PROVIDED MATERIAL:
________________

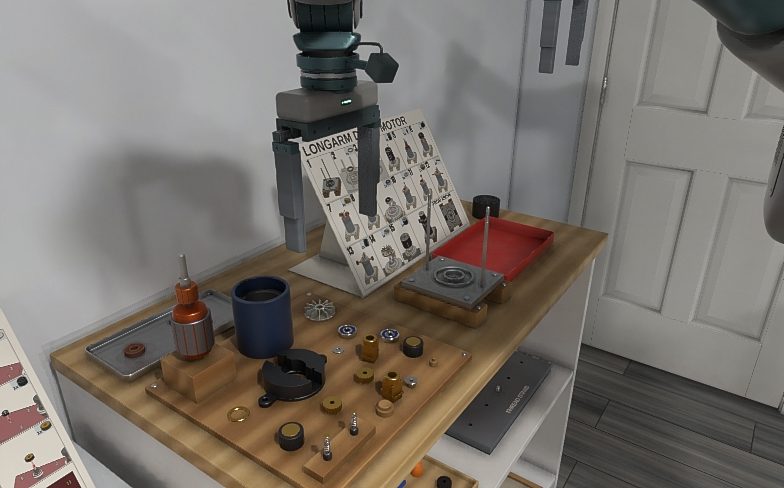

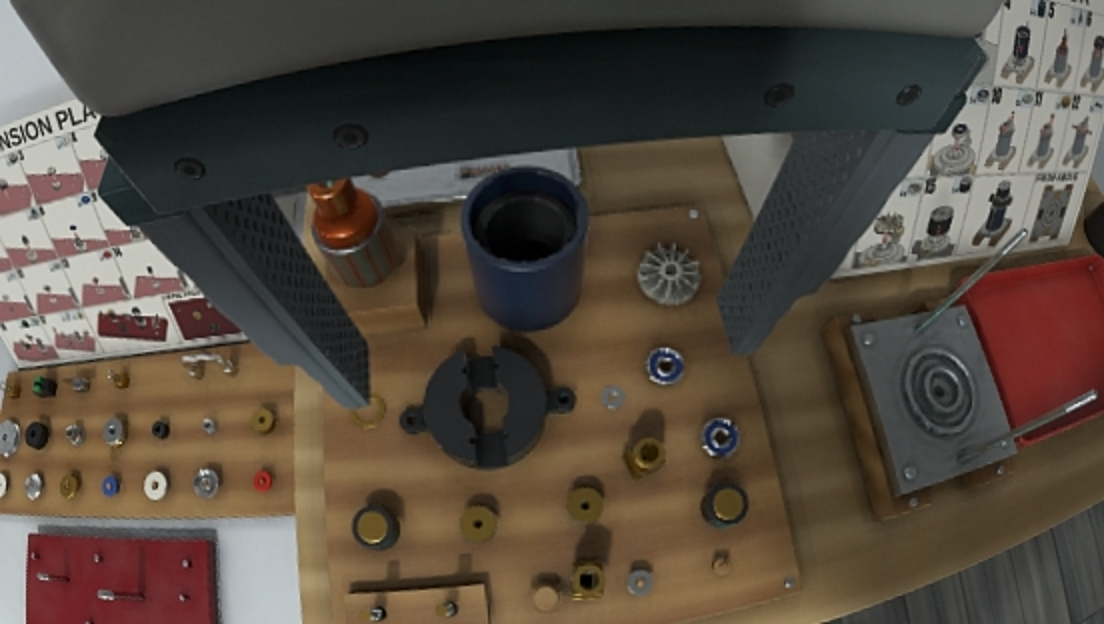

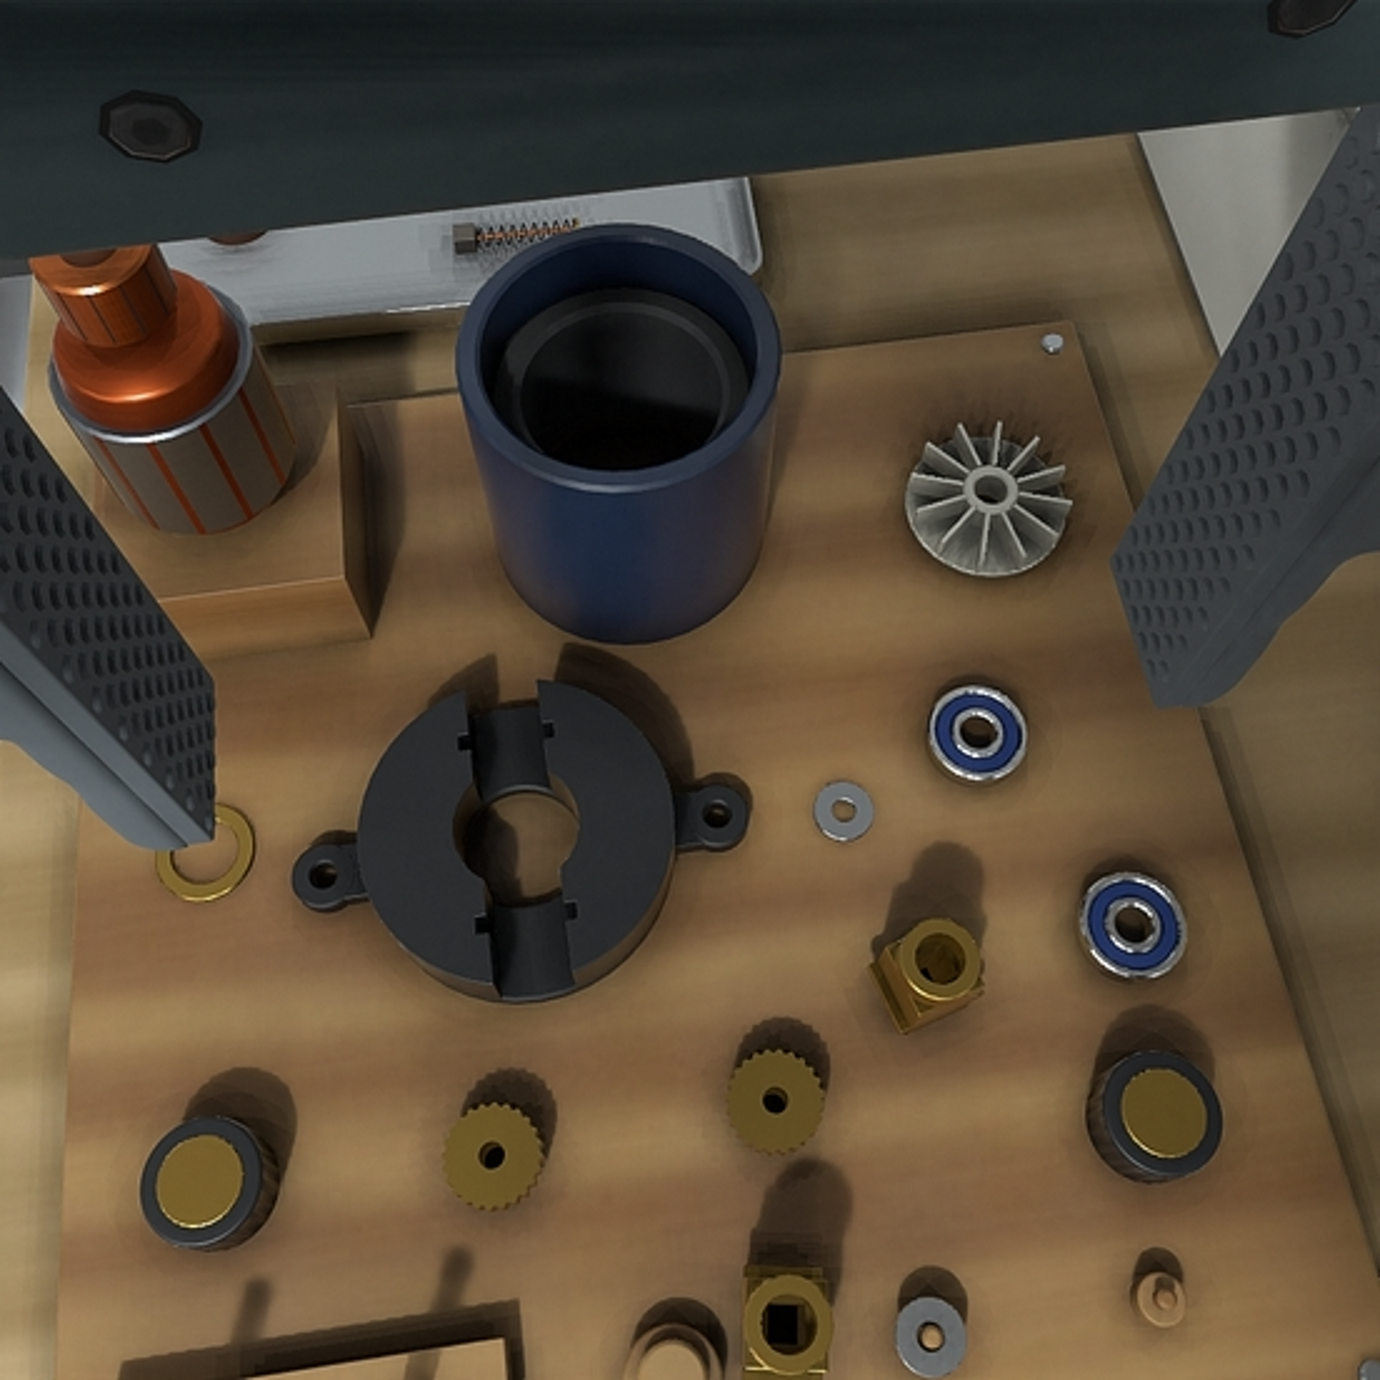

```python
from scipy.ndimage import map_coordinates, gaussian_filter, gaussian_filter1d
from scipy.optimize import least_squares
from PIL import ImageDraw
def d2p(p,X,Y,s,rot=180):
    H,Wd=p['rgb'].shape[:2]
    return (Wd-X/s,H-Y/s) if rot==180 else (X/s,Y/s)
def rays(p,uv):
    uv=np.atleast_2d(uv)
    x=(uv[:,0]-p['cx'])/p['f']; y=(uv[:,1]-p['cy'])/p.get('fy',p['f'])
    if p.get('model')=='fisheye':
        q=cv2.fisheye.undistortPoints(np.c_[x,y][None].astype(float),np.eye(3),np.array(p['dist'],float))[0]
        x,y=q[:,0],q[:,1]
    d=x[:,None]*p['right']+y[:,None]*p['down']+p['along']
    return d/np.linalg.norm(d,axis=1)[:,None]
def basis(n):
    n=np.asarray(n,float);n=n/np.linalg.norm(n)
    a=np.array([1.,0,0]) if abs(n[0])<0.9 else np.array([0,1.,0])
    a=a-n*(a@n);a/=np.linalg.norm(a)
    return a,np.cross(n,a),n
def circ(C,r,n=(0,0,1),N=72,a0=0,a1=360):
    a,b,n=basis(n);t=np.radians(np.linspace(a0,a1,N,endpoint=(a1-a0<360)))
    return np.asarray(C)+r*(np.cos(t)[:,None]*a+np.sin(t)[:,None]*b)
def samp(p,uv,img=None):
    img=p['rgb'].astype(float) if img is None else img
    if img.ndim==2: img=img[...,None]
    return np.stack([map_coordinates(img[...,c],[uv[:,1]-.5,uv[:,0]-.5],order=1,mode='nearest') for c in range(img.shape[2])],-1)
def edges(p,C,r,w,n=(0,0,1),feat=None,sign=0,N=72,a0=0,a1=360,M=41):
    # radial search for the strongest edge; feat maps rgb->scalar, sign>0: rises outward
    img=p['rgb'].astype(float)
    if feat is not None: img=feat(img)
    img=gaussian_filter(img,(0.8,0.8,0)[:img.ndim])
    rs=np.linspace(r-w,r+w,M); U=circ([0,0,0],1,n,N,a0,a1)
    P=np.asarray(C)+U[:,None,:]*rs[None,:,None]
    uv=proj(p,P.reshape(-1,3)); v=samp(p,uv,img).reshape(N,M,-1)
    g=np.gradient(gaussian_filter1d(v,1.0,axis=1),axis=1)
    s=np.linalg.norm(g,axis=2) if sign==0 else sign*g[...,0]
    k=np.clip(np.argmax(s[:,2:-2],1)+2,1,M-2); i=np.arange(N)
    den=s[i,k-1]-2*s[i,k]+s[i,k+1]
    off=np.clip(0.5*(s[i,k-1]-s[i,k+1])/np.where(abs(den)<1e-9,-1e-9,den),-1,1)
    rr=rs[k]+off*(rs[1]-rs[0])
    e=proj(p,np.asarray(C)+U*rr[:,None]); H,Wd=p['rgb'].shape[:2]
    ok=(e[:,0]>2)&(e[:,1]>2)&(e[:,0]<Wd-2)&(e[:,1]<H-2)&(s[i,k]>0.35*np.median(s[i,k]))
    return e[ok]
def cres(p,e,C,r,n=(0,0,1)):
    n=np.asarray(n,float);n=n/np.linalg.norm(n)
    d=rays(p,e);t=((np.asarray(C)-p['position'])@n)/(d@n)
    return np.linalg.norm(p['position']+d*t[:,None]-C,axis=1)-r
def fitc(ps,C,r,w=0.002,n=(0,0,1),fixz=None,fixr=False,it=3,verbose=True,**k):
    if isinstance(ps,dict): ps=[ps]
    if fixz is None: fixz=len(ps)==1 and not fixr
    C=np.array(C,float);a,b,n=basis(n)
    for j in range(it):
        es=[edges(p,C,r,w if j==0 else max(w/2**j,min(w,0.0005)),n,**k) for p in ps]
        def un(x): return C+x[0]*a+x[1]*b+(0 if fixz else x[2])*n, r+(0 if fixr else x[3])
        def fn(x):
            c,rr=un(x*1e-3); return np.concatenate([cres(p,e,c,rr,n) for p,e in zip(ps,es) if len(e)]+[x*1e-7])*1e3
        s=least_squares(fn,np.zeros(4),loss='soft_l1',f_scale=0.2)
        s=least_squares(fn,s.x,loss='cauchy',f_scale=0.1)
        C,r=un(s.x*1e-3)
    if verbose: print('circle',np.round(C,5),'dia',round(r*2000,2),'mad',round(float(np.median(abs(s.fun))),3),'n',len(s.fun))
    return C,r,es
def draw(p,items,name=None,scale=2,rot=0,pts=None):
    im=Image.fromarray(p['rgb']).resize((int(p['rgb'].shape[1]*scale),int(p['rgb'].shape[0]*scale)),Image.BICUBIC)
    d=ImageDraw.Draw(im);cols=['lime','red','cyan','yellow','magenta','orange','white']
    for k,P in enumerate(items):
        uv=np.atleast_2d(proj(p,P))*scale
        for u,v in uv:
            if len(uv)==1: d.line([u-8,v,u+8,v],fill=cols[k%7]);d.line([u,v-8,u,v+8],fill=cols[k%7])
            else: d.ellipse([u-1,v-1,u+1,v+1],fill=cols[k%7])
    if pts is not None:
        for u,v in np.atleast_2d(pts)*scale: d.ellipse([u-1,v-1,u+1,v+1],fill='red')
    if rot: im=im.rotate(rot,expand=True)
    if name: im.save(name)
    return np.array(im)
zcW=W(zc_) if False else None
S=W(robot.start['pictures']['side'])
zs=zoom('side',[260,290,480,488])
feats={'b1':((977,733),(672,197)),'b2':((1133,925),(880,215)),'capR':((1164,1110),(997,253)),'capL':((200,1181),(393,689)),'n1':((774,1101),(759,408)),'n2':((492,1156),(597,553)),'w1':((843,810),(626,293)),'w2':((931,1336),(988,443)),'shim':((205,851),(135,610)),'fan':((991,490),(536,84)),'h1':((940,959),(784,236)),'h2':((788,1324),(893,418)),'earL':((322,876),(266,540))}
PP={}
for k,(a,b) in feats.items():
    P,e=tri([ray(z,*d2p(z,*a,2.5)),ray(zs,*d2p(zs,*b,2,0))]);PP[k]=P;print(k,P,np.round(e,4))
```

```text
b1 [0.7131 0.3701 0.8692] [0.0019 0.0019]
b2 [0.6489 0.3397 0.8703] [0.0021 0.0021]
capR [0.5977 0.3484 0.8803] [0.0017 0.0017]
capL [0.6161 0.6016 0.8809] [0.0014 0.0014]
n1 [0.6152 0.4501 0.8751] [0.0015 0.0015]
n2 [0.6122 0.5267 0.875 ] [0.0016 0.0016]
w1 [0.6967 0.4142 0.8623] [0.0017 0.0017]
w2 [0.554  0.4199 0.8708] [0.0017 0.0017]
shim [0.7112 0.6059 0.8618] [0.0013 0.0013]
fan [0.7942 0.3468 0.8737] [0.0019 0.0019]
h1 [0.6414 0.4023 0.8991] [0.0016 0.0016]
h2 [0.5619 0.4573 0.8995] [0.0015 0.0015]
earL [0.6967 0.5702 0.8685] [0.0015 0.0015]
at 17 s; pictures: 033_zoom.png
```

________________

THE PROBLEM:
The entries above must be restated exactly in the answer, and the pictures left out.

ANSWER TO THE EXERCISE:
```python
from scipy.ndimage import map_coordinates, gaussian_filter, gaussian_filter1d
from scipy.optimize import least_squares
from PIL import ImageDraw
def d2p(p,X,Y,s,rot=180):
    H,Wd=p['rgb'].shape[:2]
    return (Wd-X/s,H-Y/s) if rot==180 else (X/s,Y/s)
def rays(p,uv):
    uv=np.atleast_2d(uv)
    x=(uv[:,0]-p['cx'])/p['f']; y=(uv[:,1]-p['cy'])/p.get('fy',p['f'])
    if p.get('model')=='fisheye':
        q=cv2.fisheye.undistortPoints(np.c_[x,y][None].astype(float),np.eye(3),np.array(p['dist'],float))[0]
        x,y=q[:,0],q[:,1]
    d=x[:,None]*p['right']+y[:,None]*p['down']+p['along']
    return d/np.linalg.norm(d,axis=1)[:,None]
def basis(n):
    n=np.asarray(n,float);n=n/np.linalg.norm(n)
    a=np.array([1.,0,0]) if abs(n[0])<0.9 else np.array([0,1.,0])
    a=a-n*(a@n);a/=np.linalg.norm(a)
    return a,np.cross(n,a),n
def circ(C,r,n=(0,0,1),N=72,a0=0,a1=360):
    a,b,n=basis(n);t=np.radians(np.linspace(a0,a1,N,endpoint=(a1-a0<360)))
    return np.asarray(C)+r*(np.cos(t)[:,None]*a+np.sin(t)[:,None]*b)
def samp(p,uv,img=None):
    img=p['rgb'].astype(float) if img is None else img
    if img.ndim==2: img=img[...,None]
    return np.stack([map_coordinates(img[...,c],[uv[:,1]-.5,uv[:,0]-.5],order=1,mode='nearest') for c in range(img.shape[2])],-1)
def edges(p,C,r,w,n=(0,0,1),feat=None,sign=0,N=72,a0=0,a1=360,M=41):
    # radial search for the strongest edge; feat maps rgb->scalar, sign>0: rises outward
    img=p['rgb'].astype(float)
    if feat is not None: img=feat(img)
    img=gaussian_filter(img,(0.8,0.8,0)[:img.ndim])
    rs=np.linspace(r-w,r+w,M); U=circ([0,0,0],1,n,N,a0,a1)
    P=np.asarray(C)+U[:,None,:]*rs[None,:,None]
    uv=proj(p,P.reshape(-1,3)); v=samp(p,uv,img).reshape(N,M,-1)
    g=np.gradient(gaussian_filter1d(v,1.0,axis=1),axis=1)
    s=np.linalg.norm(g,axis=2) if sign==0 else sign*g[...,0]
    k=np.clip(np.argmax(s[:,2:-2],1)+2,1,M-2); i=np.arange(N)
    den=s[i,k-1]-2*s[i,k]+s[i,k+1]
    off=np.clip(0.5*(s[i,k-1]-s[i,k+1])/np.where(abs(den)<1e-9,-1e-9,den),-1,1)
    rr=rs[k]+off*(rs[1]-rs[0])
    e=proj(p,np.asarray(C)+U*rr[:,None]); H,Wd=p['rgb'].shape[:2]
    ok=(e[:,0]>2)&(e[:,1]>2)&(e[:,0]<Wd-2)&(e[:,1]<H-2)&(s[i,k]>0.35*np.median(s[i,k]))
    return e[ok]
def cres(p,e,C,r,n=(0,0,1)):
    n=np.asarray(n,float);n=n/np.linalg.norm(n)
    d=rays(p,e);t=((np.asarray(C)-p['position'])@n)/(d@n)
    return np.linalg.norm(p['position']+d*t[:,None]-C,axis=1)-r
def fitc(ps,C,r,w=0.002,n=(0,0,1),fixz=None,fixr=False,it=3,verbose=True,**k):
    if isinstance(ps,dict): ps=[ps]
    if fixz is None: fixz=len(ps)==1 and not fixr
    C=np.array(C,float);a,b,n=basis(n)
    for j in range(it):
        es=[edges(p,C,r,w if j==0 else max(w/2**j,min(w,0.0005)),n,**k) for p in ps]
        def un(x): return C+x[0]*a+x[1]*b+(0 if fixz else x[2])*n, r+(0 if fixr else x[3])
        def fn(x):
            c,rr=un(x*1e-3); return np.concatenate([cres(p,e,c,rr,n) for p,e in zip(ps,es) if len(e)]+[x*1e-7])*1e3
        s=least_squares(fn,np.zeros(4),loss='soft_l1',f_scale=0.2)
        s=least_squares(fn,s.x,loss='cauchy',f_scale=0.1)
        C,r=un(s.x*1e-3)
    if verbose: print('circle',np.round(C,5),'dia',round(r*2000,2),'mad',round(float(np.median(abs(s.fun))),3),'n',len(s.fun))
    return C,r,es
def draw(p,items,name=None,scale=2,rot=0,pts=None):
    im=Image.fromarray(p['rgb']).resize((int(p['rgb'].shape[1]*scale),int(p['rgb'].shape[0]*scale)),Image.BICUBIC)
    d=ImageDraw.Draw(im);cols=['lime','red','cyan','yellow','magenta','orange','white']
    for k,P in enumerate(items):
        uv=np.atleast_2d(proj(p,P))*scale
        for u,v in uv:
            if len(uv)==1: d.line([u-8,v,u+8,v],fill=cols[k%7]);d.line([u,v-8,u,v+8],fill=cols[k%7])
            else: d.ellipse([u-1,v-1,u+1,v+1],fill=cols[k%7])
    if pts is not None:
        for u,v in np.atleast_2d(pts)*scale: d.ellipse([u-1,v-1,u+1,v+1],fill='red')
    if rot: im=im.rotate(rot,expand=True)
    if name: im.save(name)
    return np.array(im)
zcW=W(zc_) if False else None
S=W(robot.start['pictures']['side'])
zs=zoom('side',[260,290,480,488])
feats={'b1':((977,733),(672,197)),'b2':((1133,925),(880,215)),'capR':((1164,1110),(997,253)),'capL':((200,1181),(393,689)),'n1':((774,1101),(759,408)),'n2':((492,1156),(597,553)),'w1':((843,810),(626,293)),'w2':((931,1336),(988,443)),'shim':((205,851),(135,610)),'fan':((991,490),(536,84)),'h1':((940,959),(784,236)),'h2':((788,1324),(893,418)),'earL':((322,876),(266,540))}
PP={}
for k,(a,b) in feats.items():
    P,e=tri([ray(z,*d2p(z,*a,2.5)),ray(zs,*d2p(zs,*b,2,0))]);PP[k]=P;print(k,P,np.round(e,4))
```

```text
b1 [0.7131 0.3701 0.8692] [0.0019 0.0019]
b2 [0.6489 0.3397 0.8703] [0.0021 0.0021]
capR [0.5977 0.3484 0.8803] [0.0017 0.0017]
capL [0.6161 0.6016 0.8809] [0.0014 0.0014]
n1 [0.6152 0.4501 0.8751] [0.0015 0.0015]
n2 [0.6122 0.5267 0.875 ] [0.0016 0.0016]
w1 [0.6967 0.4142 0.8623] [0.0017 0.0017]
w2 [0.554  0.4199 0.8708] [0.0017 0.0017]
shim [0.7112 0.6059 0.8618] [0.0013 0.0013]
fan [0.7942 0.3468 0.8737] [0.0019 0.0019]
h1 [0.6414 0.4023 0.8991] [0.0016 0.0016]
h2 [0.5619 0.4573 0.8995] [0.0015 0.0015]
earL [0.6967 0.5702 0.8685] [0.0015 0.0015]
at 17 s; pictures: 033_zoom.png
```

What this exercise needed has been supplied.